Software and digital solutions grow; new consolidations bolster the platform
A strategic priority for Yokogawa is the build-out of a higher-margin software and digital-solutions business that layers analytics, optimization and cloud services on top of its installed control-systems base — the kind of recurring, asset-light revenue that automation peers prize. During the fiscal year, Yokogawa expanded this footprint through scope changes, newly consolidating Web Synergies (S) Pte. Ltd., a Singapore-headquartered digital-services and IT-solutions provider, and Intellisync S.r.l., an Italy-based specialist. These consolidations broaden Yokogawa's digital-transformation and systems-integration capabilities for industrial customers, and contributed to both the revenue growth and the step-up in investment that pressured the operating margin in the year.
Fortress balance sheet: 65% equity ratio, ¥86bn operating cash flow
Yokogawa's balance sheet remains exceptionally strong. Total assets stood at ¥795.6 billion against net assets of ¥529.9 billion, for an equity ratio of 65.4% — among the most conservatively financed in the industrial-automation sector and a level that gives the company ample room to fund acquisitions, software investment and a rising dividend without strain. Cash generation was robust: operating cash flow reached ¥86.0 billion, comfortably exceeding reported net profit and underscoring the cash-conversion quality of the recurring service and maintenance base.
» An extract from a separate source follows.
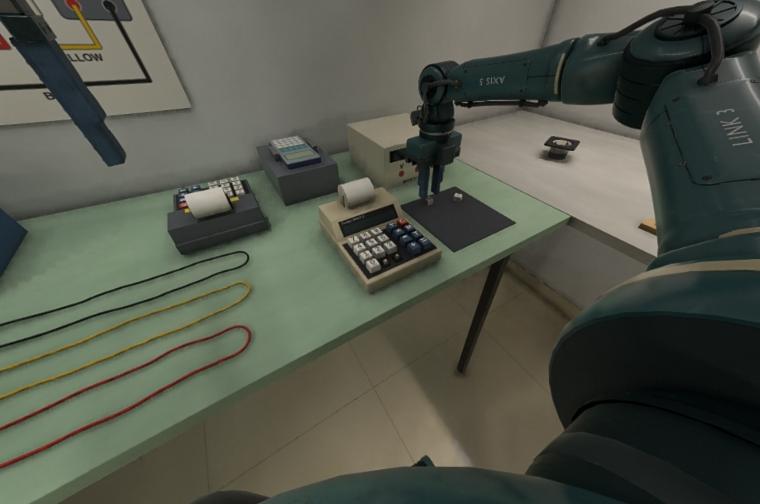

That combination — low leverage plus strong operating cash flow — is the foundation for the company's progressive capital-return policy.
Dividend lifted to ¥78; FY27 guides ¥615bn revenue and ¥92 dividend
For FY3/2026, Yokogawa raised the annual dividend to ¥78 per share (¥32 interim + ¥46 year-end, up from ¥58 in FY25), for a consolidated payout ratio of 34.3%. For FY3/2027, the board guides a further increase to ¥92 per share (¥46 + ¥46), lifting the payout ratio toward roughly 40%. On the earnings outlook, Yokogawa forecasts FY27 net sales of ¥615,000 million (+1.7%), operating profit of ¥85,000 million (+3.0%), ordinary profit of ¥85,000 million (+0.9%), and net profit attributable to owners of ¥58,500 million (+0.7%), with basic EPS of ¥229.75. The guidance points to a return to modest operating-profit growth as investment normalizes and the newly consolidated digital businesses scale, while the dividend trajectory signals management's confidence in the durability of cash flow.
| Metric | FY3/2026 | FY3/2025 | YoY |
|---|---|---|---|
| Net sales (¥ million) | 604,829 | 562,404 | +7.5% |
| Operating profit (¥ million) | 82,555 | 83,523 | −1.2% |
| Ordinary profit (¥ million) | 84,259 | 85,376 | −1.3% |
| Net profit attrib. to owners (¥ million) | 58,113 | 52,123 | +11.5% |
| Basic EPS (¥) | 227.72 | 200.41 | +13.6% |
| Comprehensive income (¥ billion) | 84.3 | 51.4 | +64.0% |
| Equity ratio | 65.4% | — | — |
| Annual dividend (¥) | 78.00 | 58.00 | +34.5% |
JapanStockPulse provides informational content only and does not constitute investment advice. Figures are taken from the company's published earnings short report and may be subject to subsequent revision.